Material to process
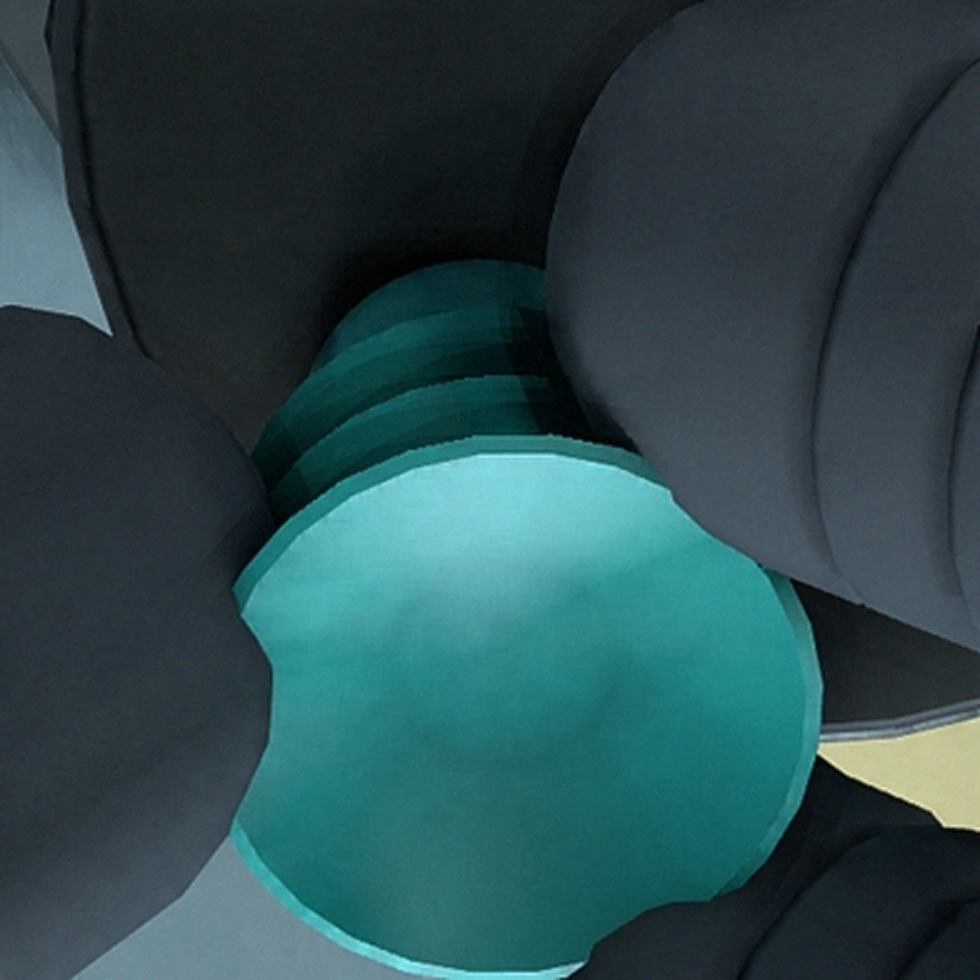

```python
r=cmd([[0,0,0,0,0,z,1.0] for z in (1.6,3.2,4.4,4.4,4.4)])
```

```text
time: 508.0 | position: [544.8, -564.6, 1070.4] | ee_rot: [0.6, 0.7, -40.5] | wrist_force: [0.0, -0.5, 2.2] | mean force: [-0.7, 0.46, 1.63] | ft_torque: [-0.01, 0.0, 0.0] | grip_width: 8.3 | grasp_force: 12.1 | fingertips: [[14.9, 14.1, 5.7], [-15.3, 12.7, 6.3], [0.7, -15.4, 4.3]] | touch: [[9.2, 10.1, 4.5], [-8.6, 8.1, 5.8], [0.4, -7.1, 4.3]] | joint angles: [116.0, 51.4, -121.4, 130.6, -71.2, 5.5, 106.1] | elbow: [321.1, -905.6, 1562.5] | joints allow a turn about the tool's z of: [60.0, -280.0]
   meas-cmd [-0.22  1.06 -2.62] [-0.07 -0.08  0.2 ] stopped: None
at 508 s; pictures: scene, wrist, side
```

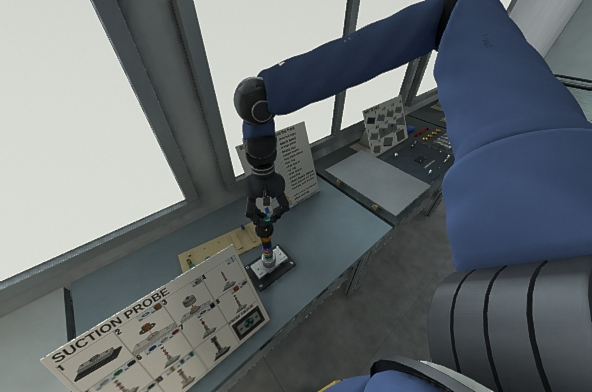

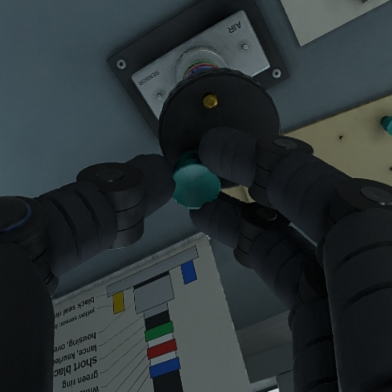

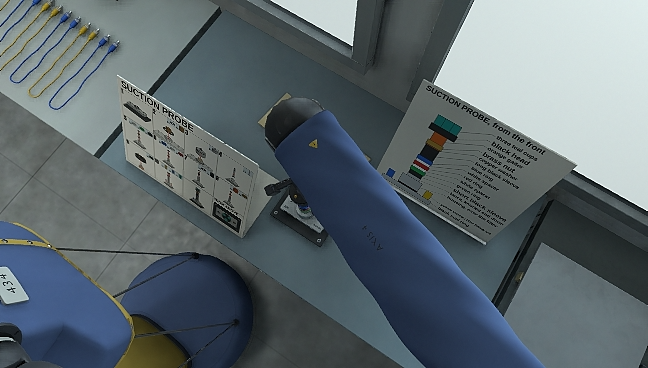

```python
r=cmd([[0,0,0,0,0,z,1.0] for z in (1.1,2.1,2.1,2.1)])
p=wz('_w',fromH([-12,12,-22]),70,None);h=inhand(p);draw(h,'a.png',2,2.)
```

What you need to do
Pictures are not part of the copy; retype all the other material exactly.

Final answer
```python
r=cmd([[0,0,0,0,0,z,1.0] for z in (1.6,3.2,4.4,4.4,4.4)])
```

```text
time: 508.0 | position: [544.8, -564.6, 1070.4] | ee_rot: [0.6, 0.7, -40.5] | wrist_force: [0.0, -0.5, 2.2] | mean force: [-0.7, 0.46, 1.63] | ft_torque: [-0.01, 0.0, 0.0] | grip_width: 8.3 | grasp_force: 12.1 | fingertips: [[14.9, 14.1, 5.7], [-15.3, 12.7, 6.3], [0.7, -15.4, 4.3]] | touch: [[9.2, 10.1, 4.5], [-8.6, 8.1, 5.8], [0.4, -7.1, 4.3]] | joint angles: [116.0, 51.4, -121.4, 130.6, -71.2, 5.5, 106.1] | elbow: [321.1, -905.6, 1562.5] | joints allow a turn about the tool's z of: [60.0, -280.0]
   meas-cmd [-0.22  1.06 -2.62] [-0.07 -0.08  0.2 ] stopped: None
at 508 s; pictures: scene, wrist, side
```




```python
r=cmd([[0,0,0,0,0,z,1.0] for z in (1.1,2.1,2.1,2.1)])
p=wz('_w',fromH([-12,12,-22]),70,None);h=inhand(p);draw(h,'a.png',2,2.)
```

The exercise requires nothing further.